Banker invests his cash to restore Dockyard House in Sheerness
Published: 00:02, 28 July 2013
A banker’s bonuses are being spent on restoring part of the town’s historic dockyard.
Hidden behind the wall of the docks lies a collection of 19th century properties.
Restorers The Spitalfields Trust bought the buildings in 2011 in a deal worth £1.85 million.
They include Dockyard House, a Grade II* listed Georgian mansion that was built around 1825 to house the naval superintendent and his family.
It was converted into offices after the docks were bought for commercial use in 1962.
An unknown London banker, who now owns it, is spending millions of pounds of his own money to convert the property back into a family home with the help of the trust.
The eco-friendly investor has had ground source heat pumps drilled 120 metres below the surface to extract warmth from the soil.
Maidstone firm Kent Conservation and Restoration Limited are painstakingly renovating decorative plasterwork, joinery and stone to how it would have looked originally.
The other properties include Regency Terrace, a group of five Grade II* listed town houses from the 1820s.
They were divided into 15 flats in the 1960s but now are being turned back into dwellings. Work is being carried out inside one of them by a private owner.
A new occupant is also being sought to turn a Grade II 19th Century former police house nearby into a home.
Oliver Leigh-Wood, administrator of the trust, hopes the acquisition of the Sheerness Dockyard Church through a Compulsory Purchase Order earlier this month will be a “catalyst” for the restoration of the other listed buildings.
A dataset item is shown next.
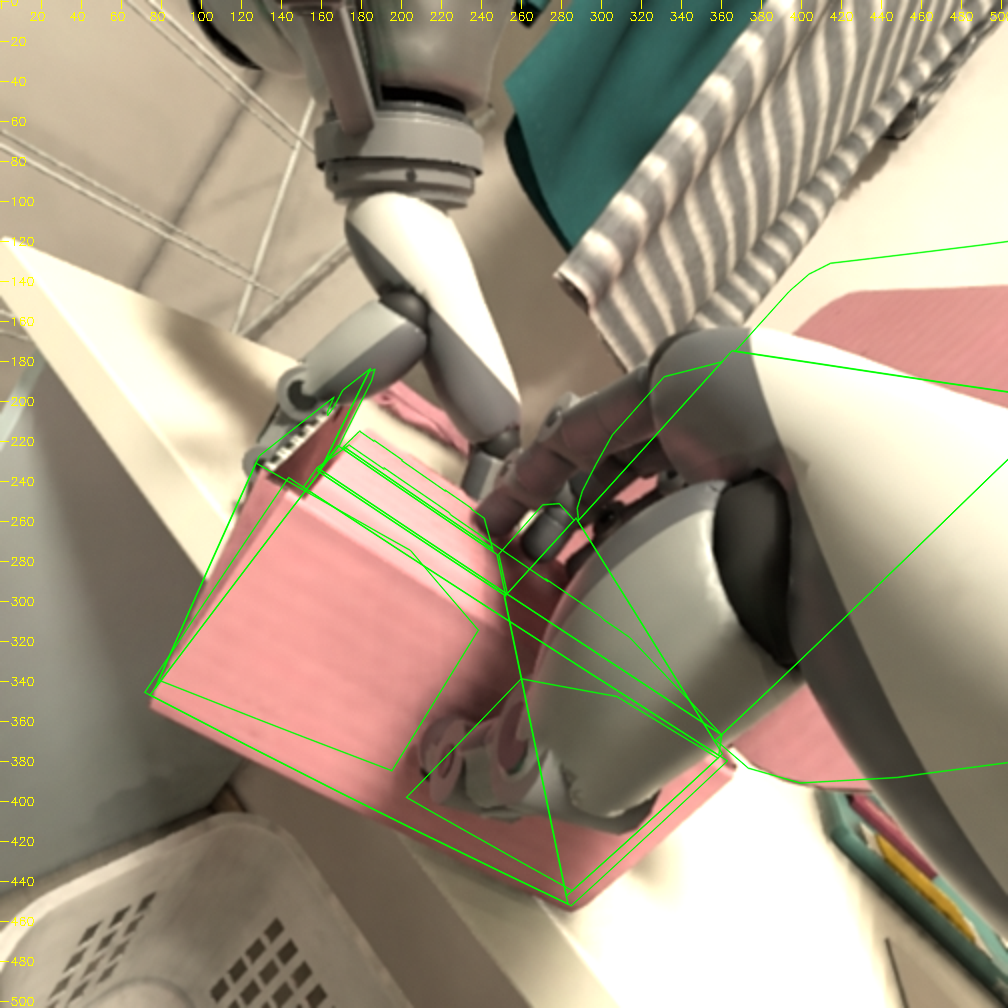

He said: “It is the largest collection of unrepaired dockyard buildings in the country and it is obviously incredibly important a new use is found for them and we are very lucky that private individuals want to turn them back into private houses.
“It’s all very well sneering at [bankers’ bonuses] but all this is being spent in repairing part of England’s heritage. People should be very grateful it is being spent in this way.”
Peter Bell, Swale council’s conservation officer, said: “I have been pursuing this site for over a decade with the council because when it was originally sold to a private owner it was in bad condition.”